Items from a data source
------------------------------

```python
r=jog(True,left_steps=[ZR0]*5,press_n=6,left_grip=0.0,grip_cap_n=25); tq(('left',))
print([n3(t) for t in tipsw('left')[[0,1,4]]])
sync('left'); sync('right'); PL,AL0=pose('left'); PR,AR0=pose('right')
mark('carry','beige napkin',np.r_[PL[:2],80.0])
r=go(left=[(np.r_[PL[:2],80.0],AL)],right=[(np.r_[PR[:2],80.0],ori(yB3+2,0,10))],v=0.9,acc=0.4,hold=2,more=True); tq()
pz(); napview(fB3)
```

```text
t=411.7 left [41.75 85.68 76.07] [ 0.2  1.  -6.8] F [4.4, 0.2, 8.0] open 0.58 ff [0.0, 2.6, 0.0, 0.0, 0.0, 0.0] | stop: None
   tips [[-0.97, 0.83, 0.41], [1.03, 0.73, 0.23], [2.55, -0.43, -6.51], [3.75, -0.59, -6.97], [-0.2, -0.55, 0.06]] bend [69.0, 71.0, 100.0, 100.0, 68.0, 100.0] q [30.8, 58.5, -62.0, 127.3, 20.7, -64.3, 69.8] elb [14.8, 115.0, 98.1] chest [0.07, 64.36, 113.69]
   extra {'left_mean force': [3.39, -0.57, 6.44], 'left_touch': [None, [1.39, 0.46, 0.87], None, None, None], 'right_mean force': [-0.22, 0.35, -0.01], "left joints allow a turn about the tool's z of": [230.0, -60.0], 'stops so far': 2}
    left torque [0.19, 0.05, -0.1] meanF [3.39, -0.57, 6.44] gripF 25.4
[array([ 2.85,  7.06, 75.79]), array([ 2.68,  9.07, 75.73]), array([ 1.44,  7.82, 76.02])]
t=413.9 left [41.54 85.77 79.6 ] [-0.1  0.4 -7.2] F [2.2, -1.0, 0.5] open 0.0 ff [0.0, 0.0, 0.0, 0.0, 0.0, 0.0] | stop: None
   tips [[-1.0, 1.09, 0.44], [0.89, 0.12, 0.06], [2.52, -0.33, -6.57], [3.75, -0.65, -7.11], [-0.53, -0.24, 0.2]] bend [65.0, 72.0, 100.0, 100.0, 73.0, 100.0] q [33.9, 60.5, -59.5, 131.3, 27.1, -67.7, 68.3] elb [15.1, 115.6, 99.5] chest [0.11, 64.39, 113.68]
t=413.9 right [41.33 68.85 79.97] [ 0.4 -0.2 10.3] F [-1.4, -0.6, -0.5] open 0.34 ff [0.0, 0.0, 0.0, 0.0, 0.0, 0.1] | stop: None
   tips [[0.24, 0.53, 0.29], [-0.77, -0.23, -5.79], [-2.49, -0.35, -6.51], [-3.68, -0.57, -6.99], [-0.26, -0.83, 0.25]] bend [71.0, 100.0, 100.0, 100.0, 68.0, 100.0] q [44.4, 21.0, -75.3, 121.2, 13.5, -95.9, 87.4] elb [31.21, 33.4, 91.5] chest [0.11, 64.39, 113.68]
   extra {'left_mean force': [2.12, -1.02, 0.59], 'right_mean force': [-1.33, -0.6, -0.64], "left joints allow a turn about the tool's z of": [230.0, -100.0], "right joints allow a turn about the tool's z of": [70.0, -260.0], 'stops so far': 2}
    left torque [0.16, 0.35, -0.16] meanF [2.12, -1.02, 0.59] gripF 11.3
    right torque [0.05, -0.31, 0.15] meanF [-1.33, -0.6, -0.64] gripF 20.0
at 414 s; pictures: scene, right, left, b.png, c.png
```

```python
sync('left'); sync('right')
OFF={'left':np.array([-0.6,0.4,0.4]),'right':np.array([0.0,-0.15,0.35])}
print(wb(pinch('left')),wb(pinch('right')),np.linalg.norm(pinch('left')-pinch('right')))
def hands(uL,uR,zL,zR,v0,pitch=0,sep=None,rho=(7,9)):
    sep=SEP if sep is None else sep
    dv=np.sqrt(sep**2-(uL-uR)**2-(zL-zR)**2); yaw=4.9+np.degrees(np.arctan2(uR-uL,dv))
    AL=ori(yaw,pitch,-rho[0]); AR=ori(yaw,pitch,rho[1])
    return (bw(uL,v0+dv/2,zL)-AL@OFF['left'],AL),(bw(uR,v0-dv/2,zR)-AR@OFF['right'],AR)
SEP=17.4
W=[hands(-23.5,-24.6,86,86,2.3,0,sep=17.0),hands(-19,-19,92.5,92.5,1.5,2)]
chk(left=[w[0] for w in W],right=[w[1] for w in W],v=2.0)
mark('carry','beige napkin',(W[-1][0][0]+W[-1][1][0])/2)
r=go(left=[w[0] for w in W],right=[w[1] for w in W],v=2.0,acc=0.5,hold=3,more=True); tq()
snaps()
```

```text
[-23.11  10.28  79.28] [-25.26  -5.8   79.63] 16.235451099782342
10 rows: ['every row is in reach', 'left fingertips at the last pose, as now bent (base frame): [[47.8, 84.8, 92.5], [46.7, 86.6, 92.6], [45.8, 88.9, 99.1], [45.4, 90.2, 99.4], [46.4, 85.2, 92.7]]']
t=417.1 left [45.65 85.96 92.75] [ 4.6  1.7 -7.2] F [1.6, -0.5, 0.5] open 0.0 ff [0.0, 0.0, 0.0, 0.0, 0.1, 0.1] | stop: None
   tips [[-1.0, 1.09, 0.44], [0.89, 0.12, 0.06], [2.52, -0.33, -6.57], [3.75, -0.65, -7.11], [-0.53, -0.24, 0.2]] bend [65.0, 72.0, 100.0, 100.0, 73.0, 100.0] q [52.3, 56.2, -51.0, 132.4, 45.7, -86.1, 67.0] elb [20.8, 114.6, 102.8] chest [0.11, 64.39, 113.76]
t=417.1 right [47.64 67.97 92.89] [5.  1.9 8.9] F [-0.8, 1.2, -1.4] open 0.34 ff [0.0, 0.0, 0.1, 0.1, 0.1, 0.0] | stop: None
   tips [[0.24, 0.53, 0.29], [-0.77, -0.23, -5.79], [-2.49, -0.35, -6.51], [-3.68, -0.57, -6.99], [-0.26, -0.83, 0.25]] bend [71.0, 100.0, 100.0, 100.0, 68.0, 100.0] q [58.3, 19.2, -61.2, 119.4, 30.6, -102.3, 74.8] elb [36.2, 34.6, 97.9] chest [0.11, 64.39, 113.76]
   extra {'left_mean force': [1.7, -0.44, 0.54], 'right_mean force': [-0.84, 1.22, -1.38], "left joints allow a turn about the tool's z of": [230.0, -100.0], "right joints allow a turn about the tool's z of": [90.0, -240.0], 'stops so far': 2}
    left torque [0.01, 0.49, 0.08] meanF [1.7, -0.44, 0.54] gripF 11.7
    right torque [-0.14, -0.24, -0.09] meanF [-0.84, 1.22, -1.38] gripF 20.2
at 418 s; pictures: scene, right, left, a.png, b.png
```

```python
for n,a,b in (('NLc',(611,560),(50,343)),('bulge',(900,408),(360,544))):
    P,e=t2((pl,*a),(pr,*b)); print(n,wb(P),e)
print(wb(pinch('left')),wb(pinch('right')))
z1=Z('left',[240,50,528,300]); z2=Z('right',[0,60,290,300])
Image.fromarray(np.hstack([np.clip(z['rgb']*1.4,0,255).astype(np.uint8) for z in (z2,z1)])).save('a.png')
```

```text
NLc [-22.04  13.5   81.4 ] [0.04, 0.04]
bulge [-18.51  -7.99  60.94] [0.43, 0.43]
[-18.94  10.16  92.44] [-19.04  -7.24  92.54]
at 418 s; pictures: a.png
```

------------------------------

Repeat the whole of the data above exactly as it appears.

```python
r=jog(True,left_steps=[ZR0]*5,press_n=6,left_grip=0.0,grip_cap_n=25); tq(('left',))
print([n3(t) for t in tipsw('left')[[0,1,4]]])
sync('left'); sync('right'); PL,AL0=pose('left'); PR,AR0=pose('right')
mark('carry','beige napkin',np.r_[PL[:2],80.0])
r=go(left=[(np.r_[PL[:2],80.0],AL)],right=[(np.r_[PR[:2],80.0],ori(yB3+2,0,10))],v=0.9,acc=0.4,hold=2,more=True); tq()
pz(); napview(fB3)
```

```text
t=411.7 left [41.75 85.68 76.07] [ 0.2  1.  -6.8] F [4.4, 0.2, 8.0] open 0.58 ff [0.0, 2.6, 0.0, 0.0, 0.0, 0.0] | stop: None
   tips [[-0.97, 0.83, 0.41], [1.03, 0.73, 0.23], [2.55, -0.43, -6.51], [3.75, -0.59, -6.97], [-0.2, -0.55, 0.06]] bend [69.0, 71.0, 100.0, 100.0, 68.0, 100.0] q [30.8, 58.5, -62.0, 127.3, 20.7, -64.3, 69.8] elb [14.8, 115.0, 98.1] chest [0.07, 64.36, 113.69]
   extra {'left_mean force': [3.39, -0.57, 6.44], 'left_touch': [None, [1.39, 0.46, 0.87], None, None, None], 'right_mean force': [-0.22, 0.35, -0.01], "left joints allow a turn about the tool's z of": [230.0, -60.0], 'stops so far': 2}
    left torque [0.19, 0.05, -0.1] meanF [3.39, -0.57, 6.44] gripF 25.4
[array([ 2.85,  7.06, 75.79]), array([ 2.68,  9.07, 75.73]), array([ 1.44,  7.82, 76.02])]
t=413.9 left [41.54 85.77 79.6 ] [-0.1  0.4 -7.2] F [2.2, -1.0, 0.5] open 0.0 ff [0.0, 0.0, 0.0, 0.0, 0.0, 0.0] | stop: None
   tips [[-1.0, 1.09, 0.44], [0.89, 0.12, 0.06], [2.52, -0.33, -6.57], [3.75, -0.65, -7.11], [-0.53, -0.24, 0.2]] bend [65.0, 72.0, 100.0, 100.0, 73.0, 100.0] q [33.9, 60.5, -59.5, 131.3, 27.1, -67.7, 68.3] elb [15.1, 115.6, 99.5] chest [0.11, 64.39, 113.68]
t=413.9 right [41.33 68.85 79.97] [ 0.4 -0.2 10.3] F [-1.4, -0.6, -0.5] open 0.34 ff [0.0, 0.0, 0.0, 0.0, 0.0, 0.1] | stop: None
   tips [[0.24, 0.53, 0.29], [-0.77, -0.23, -5.79], [-2.49, -0.35, -6.51], [-3.68, -0.57, -6.99], [-0.26, -0.83, 0.25]] bend [71.0, 100.0, 100.0, 100.0, 68.0, 100.0] q [44.4, 21.0, -75.3, 121.2, 13.5, -95.9, 87.4] elb [31.21, 33.4, 91.5] chest [0.11, 64.39, 113.68]
   extra {'left_mean force': [2.12, -1.02, 0.59], 'right_mean force': [-1.33, -0.6, -0.64], "left joints allow a turn about the tool's z of": [230.0, -100.0], "right joints allow a turn about the tool's z of": [70.0, -260.0], 'stops so far': 2}
    left torque [0.16, 0.35, -0.16] meanF [2.12, -1.02, 0.59] gripF 11.3
    right torque [0.05, -0.31, 0.15] meanF [-1.33, -0.6, -0.64] gripF 20.0
at 414 s; pictures: scene, right, left, b.png, c.png
```

```python
sync('left'); sync('right')
OFF={'left':np.array([-0.6,0.4,0.4]),'right':np.array([0.0,-0.15,0.35])}
print(wb(pinch('left')),wb(pinch('right')),np.linalg.norm(pinch('left')-pinch('right')))
def hands(uL,uR,zL,zR,v0,pitch=0,sep=None,rho=(7,9)):
    sep=SEP if sep is None else sep
    dv=np.sqrt(sep**2-(uL-uR)**2-(zL-zR)**2); yaw=4.9+np.degrees(np.arctan2(uR-uL,dv))
    AL=ori(yaw,pitch,-rho[0]); AR=ori(yaw,pitch,rho[1])
    return (bw(uL,v0+dv/2,zL)-AL@OFF['left'],AL),(bw(uR,v0-dv/2,zR)-AR@OFF['right'],AR)
SEP=17.4
W=[hands(-23.5,-24.6,86,86,2.3,0,sep=17.0),hands(-19,-19,92.5,92.5,1.5,2)]
chk(left=[w[0] for w in W],right=[w[1] for w in W],v=2.0)
mark('carry','beige napkin',(W[-1][0][0]+W[-1][1][0])/2)
r=go(left=[w[0] for w in W],right=[w[1] for w in W],v=2.0,acc=0.5,hold=3,more=True); tq()
snaps()
```

```text
[-23.11  10.28  79.28] [-25.26  -5.8   79.63] 16.235451099782342
10 rows: ['every row is in reach', 'left fingertips at the last pose, as now bent (base frame): [[47.8, 84.8, 92.5], [46.7, 86.6, 92.6], [45.8, 88.9, 99.1], [45.4, 90.2, 99.4], [46.4, 85.2, 92.7]]']
t=417.1 left [45.65 85.96 92.75] [ 4.6  1.7 -7.2] F [1.6, -0.5, 0.5] open 0.0 ff [0.0, 0.0, 0.0, 0.0, 0.1, 0.1] | stop: None
   tips [[-1.0, 1.09, 0.44], [0.89, 0.12, 0.06], [2.52, -0.33, -6.57], [3.75, -0.65, -7.11], [-0.53, -0.24, 0.2]] bend [65.0, 72.0, 100.0, 100.0, 73.0, 100.0] q [52.3, 56.2, -51.0, 132.4, 45.7, -86.1, 67.0] elb [20.8, 114.6, 102.8] chest [0.11, 64.39, 113.76]
t=417.1 right [47.64 67.97 92.89] [5.  1.9 8.9] F [-0.8, 1.2, -1.4] open 0.34 ff [0.0, 0.0, 0.1, 0.1, 0.1, 0.0] | stop: None
   tips [[0.24, 0.53, 0.29], [-0.77, -0.23, -5.79], [-2.49, -0.35, -6.51], [-3.68, -0.57, -6.99], [-0.26, -0.83, 0.25]] bend [71.0, 100.0, 100.0, 100.0, 68.0, 100.0] q [58.3, 19.2, -61.2, 119.4, 30.6, -102.3, 74.8] elb [36.2, 34.6, 97.9] chest [0.11, 64.39, 113.76]
   extra {'left_mean force': [1.7, -0.44, 0.54], 'right_mean force': [-0.84, 1.22, -1.38], "left joints allow a turn about the tool's z of": [230.0, -100.0], "right joints allow a turn about the tool's z of": [90.0, -240.0], 'stops so far': 2}
    left torque [0.01, 0.49, 0.08] meanF [1.7, -0.44, 0.54] gripF 11.7
    right torque [-0.14, -0.24, -0.09] meanF [-0.84, 1.22, -1.38] gripF 20.2
at 418 s; pictures: scene, right, left, a.png, b.png
```

```python
for n,a,b in (('NLc',(611,560),(50,343)),('bulge',(900,408),(360,544))):
    P,e=t2((pl,*a),(pr,*b)); print(n,wb(P),e)
print(wb(pinch('left')),wb(pinch('right')))
z1=Z('left',[240,50,528,300]); z2=Z('right',[0,60,290,300])
Image.fromarray(np.hstack([np.clip(z['rgb']*1.4,0,255).astype(np.uint8) for z in (z2,z1)])).save('a.png')
```

```text
NLc [-22.04  13.5   81.4 ] [0.04, 0.04]
bulge [-18.51  -7.99  60.94] [0.43, 0.43]
[-18.94  10.16  92.44] [-19.04  -7.24  92.54]
at 418 s; pictures: a.png
```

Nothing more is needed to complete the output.